Difícil responder de bate-pronto. Não conheço muito bem o gosto de Perséfone em matéria de música moderna. Mas ninguém como Larry para travar, assim, no tom mais sério do mundo, conversas substanciais sobre temas tão inesperados. Aliás, será tão terrível atravessar o Estige? Larry, Larry em pessoa, descreveu essa navegação com riqueza de detalhes, num texto surpreendente, magnífico, secreto, apaixonante, cheio de humor e esoterismo, um coquetel composto de um dedo de Hermes Trimegisto, dois dedos de Jonathan Swift, uma raspinha de Oscar Wilde, tudo misturado numa coqueteleira em forma de ânfora!

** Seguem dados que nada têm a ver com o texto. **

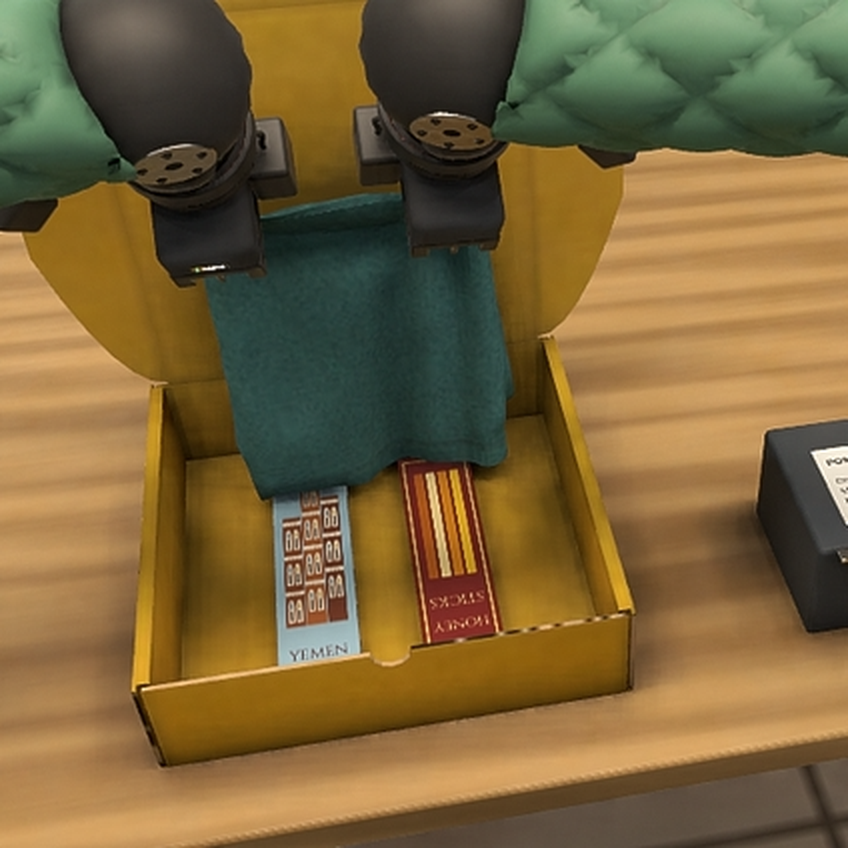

Ouça os conselhos judiciosos que ele dá à sua tia Prudence, que acaba de partir para a grande viagem, antes que ela embarque no Estige, conselhos que valem para todos nós:

"Quando despertares, estarás numa água clara entre duas margens separadas que se afastam até uma vasta linha de horizontes atormentados e encimados por nuvens recortadas. 0 silêncio é tamanho que o som de tua respiração parece extremamente sonoro, forte como um fole de forja. A barca avança com infinita lentidão: terás tempo de descer e examinar esse território, que é, sem dúvida alguma, o mais interessante que já viste. É um universo calcinado, petrificado, reduzido a carbono elementar. Entendes por que não há nenhum som? Não se ouve mais a seiva subindo nas árvores, não se ouve mais o pulso batendo na garganta dos pássaros. Não se ouve mais o verme cego engolir sua partícula de lama. Estão todos aí - as árvores, os pássaros, o verme -, mas, agora, minerais. Tudo está tão silencioso que as uvas brancas do vinhedo luzem como pérolas. E a árvore do fruto proibido está carregada de enormes globos de um minério banal. Aí, se olhares berra, verás que cada maçã é um EL Greco, cada baleia, um Cézanne. Não percas a barca que flutua na correnteza desse universo encantado, pois à sanções. Após alguns instantes nesse lugar, tu te sentirás um pouco mal, cuspirás em teu lenço fragmentos de poeira de diamante e crina de cavalo. Mas não te preocupes. E apenas teu fígado, que se transformou em granito mosqueado.".'

Interrompo aqui essa primeira carta. Estamos, os dois, inclinados sobre a água do Estige, vendo o rio correr, uma água que se tornou escura e lenta. E tia Prudence, na outra margem, avança, tropeçando, em direção a uma silhueta estranhamente parecida com a sua, mas que ela hesita em reconhecer à sua volta há tantas outras silhuetas que tremem e estremecem , e, no entanto, ouço nitidamente seus lábios pálidos articularem, num sopro: "Doctor Durrell, I presume?".